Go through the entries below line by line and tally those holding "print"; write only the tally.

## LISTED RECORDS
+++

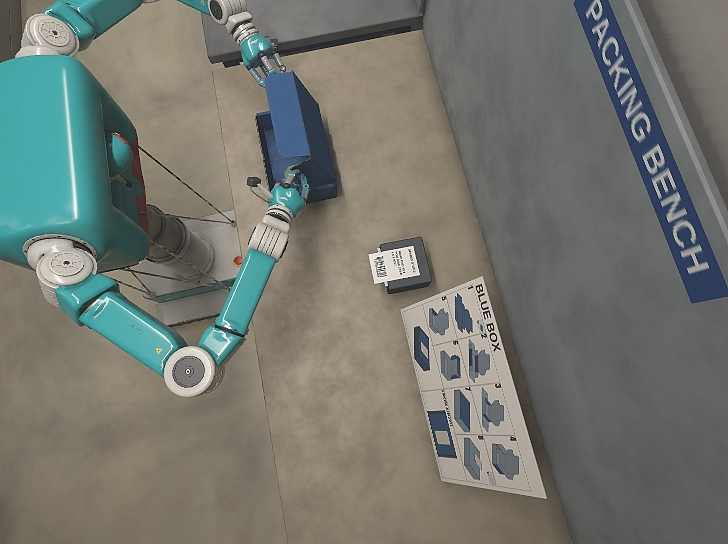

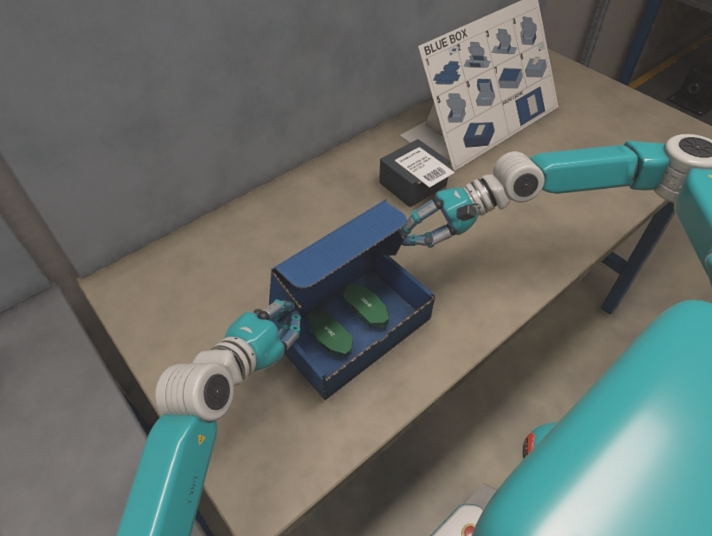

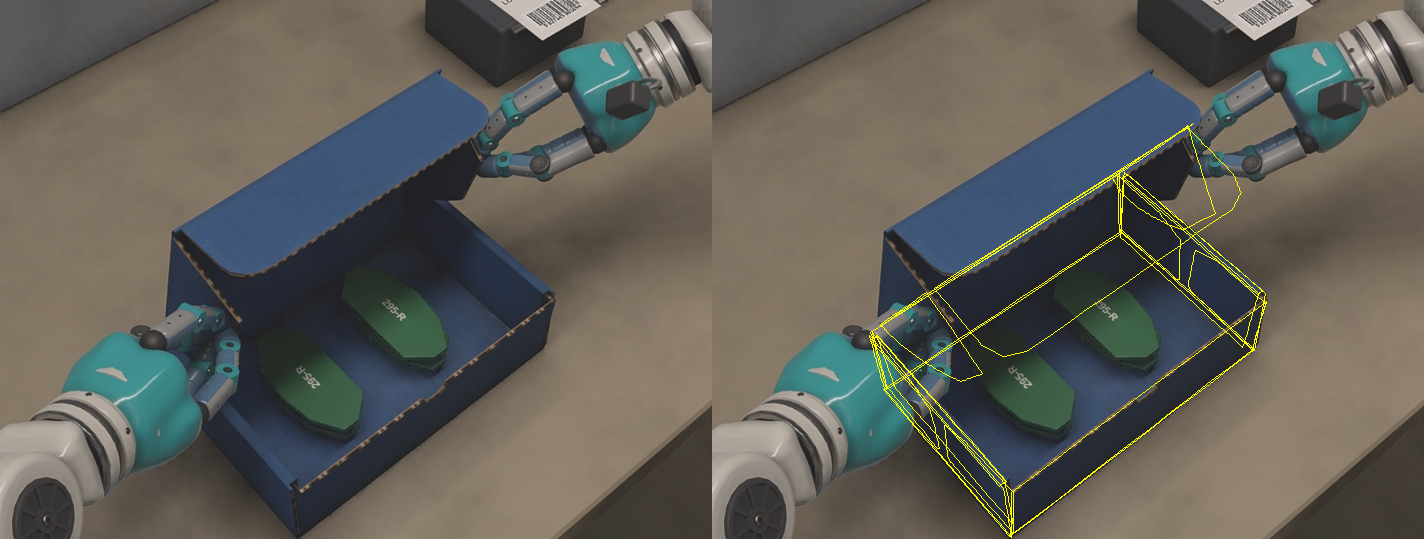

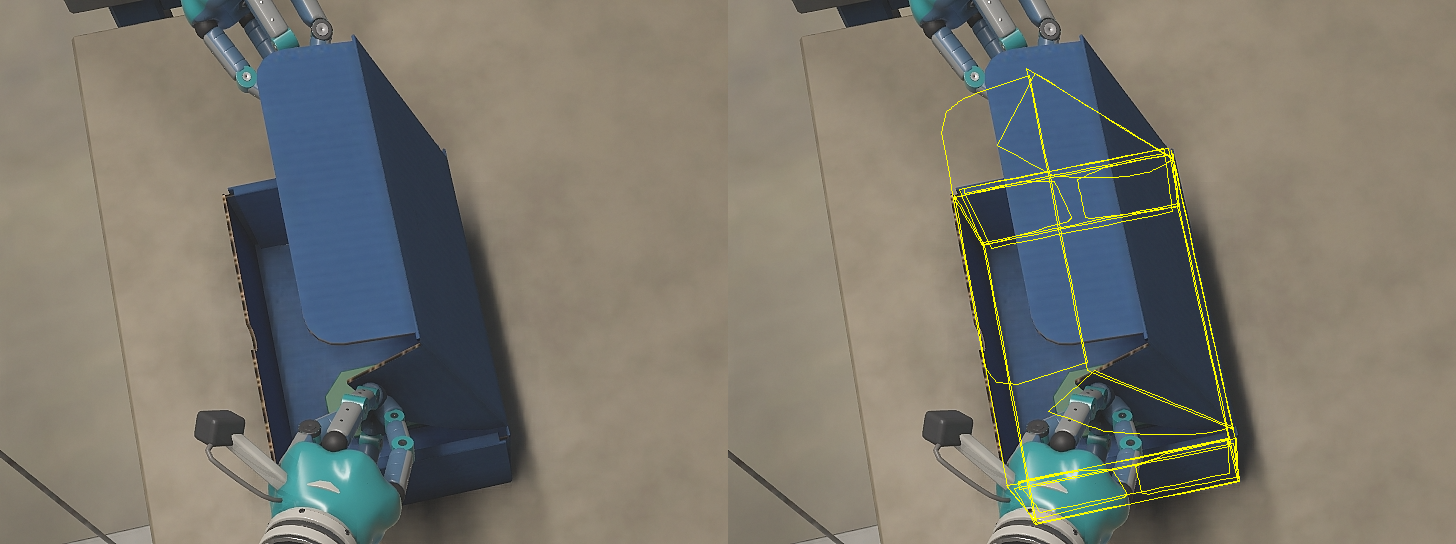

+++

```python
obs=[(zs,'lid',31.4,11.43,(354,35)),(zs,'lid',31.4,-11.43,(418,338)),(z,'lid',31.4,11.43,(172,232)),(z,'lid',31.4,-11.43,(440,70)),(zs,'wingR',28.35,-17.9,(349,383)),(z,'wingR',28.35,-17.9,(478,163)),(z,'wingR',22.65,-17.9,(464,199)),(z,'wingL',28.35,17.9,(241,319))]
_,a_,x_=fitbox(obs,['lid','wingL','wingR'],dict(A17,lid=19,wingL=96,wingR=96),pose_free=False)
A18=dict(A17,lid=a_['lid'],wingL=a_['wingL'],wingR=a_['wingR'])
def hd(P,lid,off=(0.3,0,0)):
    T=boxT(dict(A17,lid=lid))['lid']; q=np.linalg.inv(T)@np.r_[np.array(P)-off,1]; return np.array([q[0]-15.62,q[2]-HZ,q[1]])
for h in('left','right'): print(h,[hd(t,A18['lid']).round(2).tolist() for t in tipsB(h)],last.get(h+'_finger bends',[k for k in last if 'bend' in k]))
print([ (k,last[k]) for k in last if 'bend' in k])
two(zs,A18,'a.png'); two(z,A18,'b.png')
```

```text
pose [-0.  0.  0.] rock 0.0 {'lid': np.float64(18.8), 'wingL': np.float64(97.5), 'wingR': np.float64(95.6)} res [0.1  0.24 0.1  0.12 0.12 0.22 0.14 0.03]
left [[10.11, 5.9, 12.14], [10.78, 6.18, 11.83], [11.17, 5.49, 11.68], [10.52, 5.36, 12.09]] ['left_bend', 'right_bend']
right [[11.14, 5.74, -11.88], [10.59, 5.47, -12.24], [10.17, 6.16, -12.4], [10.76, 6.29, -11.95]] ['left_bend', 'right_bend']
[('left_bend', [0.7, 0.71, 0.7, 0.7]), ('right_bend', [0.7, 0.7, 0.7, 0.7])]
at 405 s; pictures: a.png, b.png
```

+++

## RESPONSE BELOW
2